I see it all the time. New investors writing offers all the time that pretty much guarantee they will lose their earnest money or, sometimes, their entire deal.
In particular, there are three mistakes that investors most commonly make when writing their real estate purchase agreements.
Making any one of these mistakes will put you at risk to lose your earnest money (at the very least).
Let’s go over each mistake and how to easily avoid them.
#1 Real Estate Purchase Agreement Mistake
-Writing Your Offers as “Cash”
DO NOT write your offer to purchase as a “cash” offer unless you can prove that you have all of that money in your own personal bank account.
I don’t know why, but a lot of investors are getting this advice from somewhere to submit all their offers as cash offers. Not only is this extremely dishonest (unless you actually have the money in the bank), but it is killing their deals flat, too.
Once the bank finds out that you’re pulling a real estate loan for the deal, they almost always will deny your offer on the grounds that you misrepresented your position.
The Solution: Write your offers as “financing”, “private financing” or “hard money” offers. This way you don’t risk having your deal summarily rejected over one tiny issue.
#2 Real Estate Purchase Agreement Mistake
-Making Your Deadlines Too Close
There are two dates on every deal that you should know better than your own wedding anniversary:
- The Inspection Deadline
- The Loan Denial Deadline
Like with mistake #1, missing either of these deadlines could cost an investor a deal and their earnest money.

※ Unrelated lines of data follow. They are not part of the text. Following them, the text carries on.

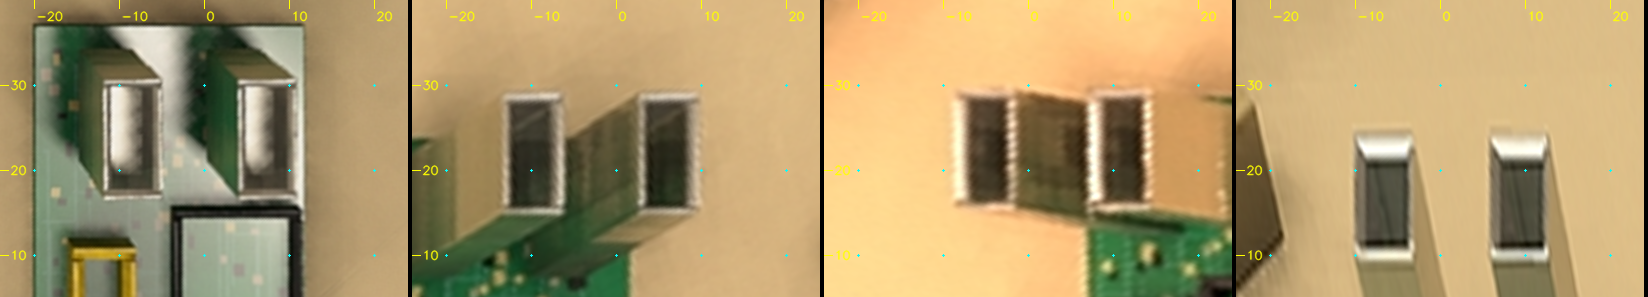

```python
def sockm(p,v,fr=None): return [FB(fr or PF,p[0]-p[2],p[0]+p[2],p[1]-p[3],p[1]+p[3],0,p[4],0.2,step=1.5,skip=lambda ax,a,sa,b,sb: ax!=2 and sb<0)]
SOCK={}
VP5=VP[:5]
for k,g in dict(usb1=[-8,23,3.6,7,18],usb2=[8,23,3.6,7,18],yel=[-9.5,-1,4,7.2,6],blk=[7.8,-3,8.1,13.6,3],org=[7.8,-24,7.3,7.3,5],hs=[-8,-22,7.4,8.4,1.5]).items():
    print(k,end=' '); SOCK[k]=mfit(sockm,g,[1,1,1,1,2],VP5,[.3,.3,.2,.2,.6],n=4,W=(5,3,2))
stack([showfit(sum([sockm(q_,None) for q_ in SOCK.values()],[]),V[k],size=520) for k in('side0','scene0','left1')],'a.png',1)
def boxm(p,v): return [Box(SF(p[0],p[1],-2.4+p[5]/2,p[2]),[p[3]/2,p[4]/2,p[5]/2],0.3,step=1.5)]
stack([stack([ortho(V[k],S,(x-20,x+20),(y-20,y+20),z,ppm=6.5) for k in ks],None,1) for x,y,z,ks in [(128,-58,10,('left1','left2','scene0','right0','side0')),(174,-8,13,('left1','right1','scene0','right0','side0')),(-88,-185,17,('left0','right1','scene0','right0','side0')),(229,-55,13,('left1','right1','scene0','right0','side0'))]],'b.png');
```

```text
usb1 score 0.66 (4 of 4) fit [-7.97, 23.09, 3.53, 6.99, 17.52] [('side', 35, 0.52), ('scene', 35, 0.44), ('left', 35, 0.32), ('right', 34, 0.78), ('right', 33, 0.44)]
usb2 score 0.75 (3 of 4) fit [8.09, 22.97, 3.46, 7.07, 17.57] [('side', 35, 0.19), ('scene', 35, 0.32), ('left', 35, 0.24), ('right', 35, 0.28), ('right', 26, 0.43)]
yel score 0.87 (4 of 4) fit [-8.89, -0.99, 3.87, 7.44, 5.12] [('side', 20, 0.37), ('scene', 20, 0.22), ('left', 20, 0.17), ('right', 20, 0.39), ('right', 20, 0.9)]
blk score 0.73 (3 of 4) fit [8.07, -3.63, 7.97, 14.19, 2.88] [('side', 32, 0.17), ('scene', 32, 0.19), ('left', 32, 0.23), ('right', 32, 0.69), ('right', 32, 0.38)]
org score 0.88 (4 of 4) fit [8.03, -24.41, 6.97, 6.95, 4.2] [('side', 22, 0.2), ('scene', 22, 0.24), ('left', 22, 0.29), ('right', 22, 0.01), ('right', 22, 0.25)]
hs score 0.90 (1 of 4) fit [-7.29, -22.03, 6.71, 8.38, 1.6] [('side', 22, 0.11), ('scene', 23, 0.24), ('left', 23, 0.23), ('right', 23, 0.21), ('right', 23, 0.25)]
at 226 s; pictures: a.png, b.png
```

Here’s what drives me nuts about this one: INVESTORS WRITE THEIR OWN DEADLINES INTO THE OFFER!
OK . . . I’m sorry for All-Caps-ing you like that. I feel better now. It’s just frustrating for me to watch investors lose money on deals over an issue that they have so much control over.
The Solution: Give yourself plenty of time on deadlines.
Especially on your first deal, I recommend that you give yourself two weeks on the inspection deadline and one week after that for the loan denial deadline. It’s better to miss a deal completely than to enter a deal and lose money on it.
#3 Real Estate Purchase Agreement Mistake
-Making Your Earnest Money Non-Refundable
There are a number of reasons why you could lose earnest money on a deal. Missing one of the deadlines mentioned above is a good example of how that might happen.
When investors lose earnest money, they’re that much less capable of moving forward on their next deal and making a profit—which is the whole point of REI.
Granted, sometimes deals just go bad, and earnest money is usually the first casualty. But you can avoid this from happening in most cases.
The Solution: Write your real estate purchase offer so that your earnest money is refundable.
Most investors that I talk to don’t even know that they can do this, but it’s true. Usually, you want the refund language in your offer to center around the common reasons why you might choose to exit the deal, such as an inspection coming back with unsatisfactory results.
Final thoughts
You’ll no doubt make many mistakes starting out; we all do! However, if you can avoid these three top mistakes you’ll be so much further ahead than your competitors!